Monday, October 1, 2012

A Dutch Paradox

I am uncertain if there are too many countries anymore who preserve the sanctity of Sundays.  I was born and raised in the Philippines, and although it’s a supposedly a staunchly Catholic country, guess where churchgoers flock to after mass?  The mall.  Where I live in America now is also the same.  Sundays are a lot slower, but if one desired, one can linger around establishments of commerce. 

I’m in the east of Holland for another day and after getting ready this morning, we offered to get the bread from the echte bakker a few minutes away.  The sun was out and it was a good excuse to get on a bicycle.  My Dutch hosts gave me a laugh.  “The bakker is closed on Sundays.”  Oh.  In fact, hardly anything is open on Sundays.  Everything about that makes sense but having growing up in Asia and having spent the last half decade in America, this is, sadly, a very foreign concept.

Which begs this question to be answered then: “What do the Dutch do on Sundays?”

They spend time with family and in the northwestern part, that familial jamboree takes place at the beach called Zandvoort.  Don’t get grandiose ideas of aquamarine shores like the Caribbean.  It’s windy and cold this time of the year.  There aren’t beautiful mountain backdrops to gaze at.  Instead, there are cruise ships docked and a massive steel factory.  It is actually rather ugly. 

But if there’s anything I respect about the Dutch, they do with what they have and they plan to do it very well.  (Remember, this is a country where about 20% lies below sea level and habitation has been made possible by marvelous Dutch engineering).  Turn your back on the industrial mess and hike down the sand dunes.  It’s a great place for play.  Cars and cars are parked bumper to bumper on both sides of the road and you would see middle aged men quickly changing in their wetsuits, kite surf waiting on the pavement.  The high winds, waves and the North Sea are all conducive for an apparently favorite Dutch weekend excursion.  Who knew I’d find something like this here?
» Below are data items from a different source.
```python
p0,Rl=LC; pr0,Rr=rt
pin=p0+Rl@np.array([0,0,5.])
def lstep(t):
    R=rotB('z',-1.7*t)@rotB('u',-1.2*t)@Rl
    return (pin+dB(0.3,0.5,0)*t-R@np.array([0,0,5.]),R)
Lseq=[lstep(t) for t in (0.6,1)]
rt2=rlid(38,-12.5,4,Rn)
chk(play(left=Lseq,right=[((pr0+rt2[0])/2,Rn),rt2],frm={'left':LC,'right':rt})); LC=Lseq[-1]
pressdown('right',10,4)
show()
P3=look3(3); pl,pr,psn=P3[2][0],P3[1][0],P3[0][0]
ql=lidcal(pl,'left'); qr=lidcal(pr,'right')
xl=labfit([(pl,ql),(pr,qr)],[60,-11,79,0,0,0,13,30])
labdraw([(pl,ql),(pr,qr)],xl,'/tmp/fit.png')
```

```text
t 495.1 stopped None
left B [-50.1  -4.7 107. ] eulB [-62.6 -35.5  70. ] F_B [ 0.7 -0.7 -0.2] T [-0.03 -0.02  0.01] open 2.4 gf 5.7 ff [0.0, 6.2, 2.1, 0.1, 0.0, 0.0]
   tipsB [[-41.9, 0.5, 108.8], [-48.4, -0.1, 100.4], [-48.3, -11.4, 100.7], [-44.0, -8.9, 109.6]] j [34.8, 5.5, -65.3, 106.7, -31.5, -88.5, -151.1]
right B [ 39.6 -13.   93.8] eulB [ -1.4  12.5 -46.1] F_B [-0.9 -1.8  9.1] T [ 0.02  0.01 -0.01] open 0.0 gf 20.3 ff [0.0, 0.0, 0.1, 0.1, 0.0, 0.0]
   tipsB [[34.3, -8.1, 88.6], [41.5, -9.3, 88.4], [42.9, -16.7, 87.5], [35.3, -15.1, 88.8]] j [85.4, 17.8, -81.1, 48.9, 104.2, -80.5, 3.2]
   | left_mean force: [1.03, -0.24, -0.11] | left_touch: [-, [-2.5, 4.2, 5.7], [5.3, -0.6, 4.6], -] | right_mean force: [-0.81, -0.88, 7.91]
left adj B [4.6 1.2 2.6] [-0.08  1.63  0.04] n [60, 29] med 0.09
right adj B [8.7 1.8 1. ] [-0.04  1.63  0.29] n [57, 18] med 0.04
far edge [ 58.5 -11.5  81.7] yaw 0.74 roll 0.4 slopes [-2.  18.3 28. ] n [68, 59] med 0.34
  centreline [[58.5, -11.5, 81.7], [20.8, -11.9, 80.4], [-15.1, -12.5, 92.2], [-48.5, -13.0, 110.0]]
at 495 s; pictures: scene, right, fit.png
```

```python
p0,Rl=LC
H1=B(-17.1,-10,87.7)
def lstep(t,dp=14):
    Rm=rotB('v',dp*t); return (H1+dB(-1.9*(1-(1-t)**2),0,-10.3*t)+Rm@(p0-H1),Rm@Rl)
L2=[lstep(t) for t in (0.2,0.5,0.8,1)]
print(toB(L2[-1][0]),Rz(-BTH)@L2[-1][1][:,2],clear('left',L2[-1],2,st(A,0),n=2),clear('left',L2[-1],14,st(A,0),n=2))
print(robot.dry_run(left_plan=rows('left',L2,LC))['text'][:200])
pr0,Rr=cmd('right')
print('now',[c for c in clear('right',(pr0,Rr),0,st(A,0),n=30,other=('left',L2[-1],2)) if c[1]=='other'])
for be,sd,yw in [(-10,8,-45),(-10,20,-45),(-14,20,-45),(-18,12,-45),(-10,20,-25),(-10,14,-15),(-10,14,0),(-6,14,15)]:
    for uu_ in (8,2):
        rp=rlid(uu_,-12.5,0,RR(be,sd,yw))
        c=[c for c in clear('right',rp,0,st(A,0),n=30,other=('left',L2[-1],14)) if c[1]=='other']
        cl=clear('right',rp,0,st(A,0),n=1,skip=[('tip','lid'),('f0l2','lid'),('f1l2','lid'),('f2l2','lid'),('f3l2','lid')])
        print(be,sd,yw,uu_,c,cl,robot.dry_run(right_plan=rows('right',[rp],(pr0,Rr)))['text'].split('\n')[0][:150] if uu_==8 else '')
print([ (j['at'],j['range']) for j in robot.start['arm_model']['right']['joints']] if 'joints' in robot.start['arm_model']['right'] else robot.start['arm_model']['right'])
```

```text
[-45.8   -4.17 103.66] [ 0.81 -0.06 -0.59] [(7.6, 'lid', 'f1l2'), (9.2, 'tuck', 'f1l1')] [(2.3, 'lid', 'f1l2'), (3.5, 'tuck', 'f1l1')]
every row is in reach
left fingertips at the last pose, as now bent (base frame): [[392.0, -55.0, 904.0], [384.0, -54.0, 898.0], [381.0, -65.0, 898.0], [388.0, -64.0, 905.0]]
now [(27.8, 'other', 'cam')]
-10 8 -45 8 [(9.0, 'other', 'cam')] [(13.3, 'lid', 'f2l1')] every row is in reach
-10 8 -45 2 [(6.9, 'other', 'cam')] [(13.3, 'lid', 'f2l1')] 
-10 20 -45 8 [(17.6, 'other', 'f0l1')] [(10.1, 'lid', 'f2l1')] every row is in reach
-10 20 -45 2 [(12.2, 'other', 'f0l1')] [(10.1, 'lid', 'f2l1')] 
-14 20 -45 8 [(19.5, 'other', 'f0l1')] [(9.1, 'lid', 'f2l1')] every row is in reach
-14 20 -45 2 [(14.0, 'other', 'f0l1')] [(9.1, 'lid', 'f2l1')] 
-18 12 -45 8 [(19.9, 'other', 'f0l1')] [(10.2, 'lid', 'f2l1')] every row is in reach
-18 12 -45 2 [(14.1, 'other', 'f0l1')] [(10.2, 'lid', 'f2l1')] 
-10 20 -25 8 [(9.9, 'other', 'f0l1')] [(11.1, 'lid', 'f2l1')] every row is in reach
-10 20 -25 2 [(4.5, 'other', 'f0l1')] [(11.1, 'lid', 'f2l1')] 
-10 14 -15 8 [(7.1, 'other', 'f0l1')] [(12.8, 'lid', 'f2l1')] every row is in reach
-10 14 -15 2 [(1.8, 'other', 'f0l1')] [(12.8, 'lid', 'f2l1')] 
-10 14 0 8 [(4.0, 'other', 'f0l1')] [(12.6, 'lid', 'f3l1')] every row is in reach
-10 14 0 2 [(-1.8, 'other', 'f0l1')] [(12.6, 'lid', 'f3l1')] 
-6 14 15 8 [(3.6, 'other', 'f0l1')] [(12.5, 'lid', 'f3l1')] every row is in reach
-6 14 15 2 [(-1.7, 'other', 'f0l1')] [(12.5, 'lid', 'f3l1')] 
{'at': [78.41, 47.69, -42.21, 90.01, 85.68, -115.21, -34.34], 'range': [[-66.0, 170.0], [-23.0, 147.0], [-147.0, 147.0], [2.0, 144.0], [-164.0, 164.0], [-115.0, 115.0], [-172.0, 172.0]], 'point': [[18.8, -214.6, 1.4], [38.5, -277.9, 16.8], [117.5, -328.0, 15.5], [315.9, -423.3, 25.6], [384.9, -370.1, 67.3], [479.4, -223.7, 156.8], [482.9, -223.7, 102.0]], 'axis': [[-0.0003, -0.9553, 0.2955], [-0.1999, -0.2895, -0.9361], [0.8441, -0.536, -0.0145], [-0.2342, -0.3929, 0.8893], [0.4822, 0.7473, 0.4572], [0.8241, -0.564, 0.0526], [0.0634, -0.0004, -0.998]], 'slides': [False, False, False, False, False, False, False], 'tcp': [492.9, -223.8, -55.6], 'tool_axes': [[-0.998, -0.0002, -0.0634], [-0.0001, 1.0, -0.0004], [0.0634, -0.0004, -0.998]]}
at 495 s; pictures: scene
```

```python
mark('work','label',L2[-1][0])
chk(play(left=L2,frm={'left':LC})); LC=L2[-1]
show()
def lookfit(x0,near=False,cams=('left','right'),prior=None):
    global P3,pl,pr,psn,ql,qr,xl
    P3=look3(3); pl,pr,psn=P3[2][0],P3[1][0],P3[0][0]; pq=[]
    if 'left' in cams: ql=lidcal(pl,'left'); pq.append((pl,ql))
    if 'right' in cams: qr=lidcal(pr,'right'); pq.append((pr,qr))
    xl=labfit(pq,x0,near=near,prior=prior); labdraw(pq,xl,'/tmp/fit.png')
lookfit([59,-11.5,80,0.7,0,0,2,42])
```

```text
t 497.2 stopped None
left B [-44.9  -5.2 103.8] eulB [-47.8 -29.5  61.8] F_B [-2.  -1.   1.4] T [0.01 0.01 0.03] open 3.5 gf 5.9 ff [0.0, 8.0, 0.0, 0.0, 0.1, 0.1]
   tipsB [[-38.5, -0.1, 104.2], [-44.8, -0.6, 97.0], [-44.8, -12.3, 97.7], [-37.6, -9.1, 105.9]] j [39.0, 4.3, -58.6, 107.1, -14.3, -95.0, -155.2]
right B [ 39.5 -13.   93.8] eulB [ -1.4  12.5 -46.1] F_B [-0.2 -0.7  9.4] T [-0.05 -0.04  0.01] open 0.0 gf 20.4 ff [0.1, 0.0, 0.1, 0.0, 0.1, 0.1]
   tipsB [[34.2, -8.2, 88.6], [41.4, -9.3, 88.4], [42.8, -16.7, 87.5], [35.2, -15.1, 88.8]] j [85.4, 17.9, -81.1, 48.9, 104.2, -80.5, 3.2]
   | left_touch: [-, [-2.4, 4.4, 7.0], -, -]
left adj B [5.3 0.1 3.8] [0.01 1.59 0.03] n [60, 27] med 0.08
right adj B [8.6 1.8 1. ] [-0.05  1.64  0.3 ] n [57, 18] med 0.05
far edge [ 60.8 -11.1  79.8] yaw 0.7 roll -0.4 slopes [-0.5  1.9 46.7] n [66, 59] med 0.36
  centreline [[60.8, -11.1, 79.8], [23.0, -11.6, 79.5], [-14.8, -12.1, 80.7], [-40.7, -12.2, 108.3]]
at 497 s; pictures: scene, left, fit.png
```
When the Dutch are ready to warm up after a day being windswept on the beach, they flock in droves to the beachside shacks.  Aloha seems like an institution for Sunday outdoor-worshippers.  Men in wetsuits walking barefeet, children, dogs, hippies, well-dressed young families – they congregate here to chat, eat, drink coffee, or have tea.  As cold as it was outside, Aloha has that Dutch gezzelig that transports you to a surf shack in Hawaii.  The food and coffee are good, the music great, and the wifi free.  Aloha inderdaad!  

Dutch taxes have gone up by 2% today.  Time to move on in this adventure.  To Belgium!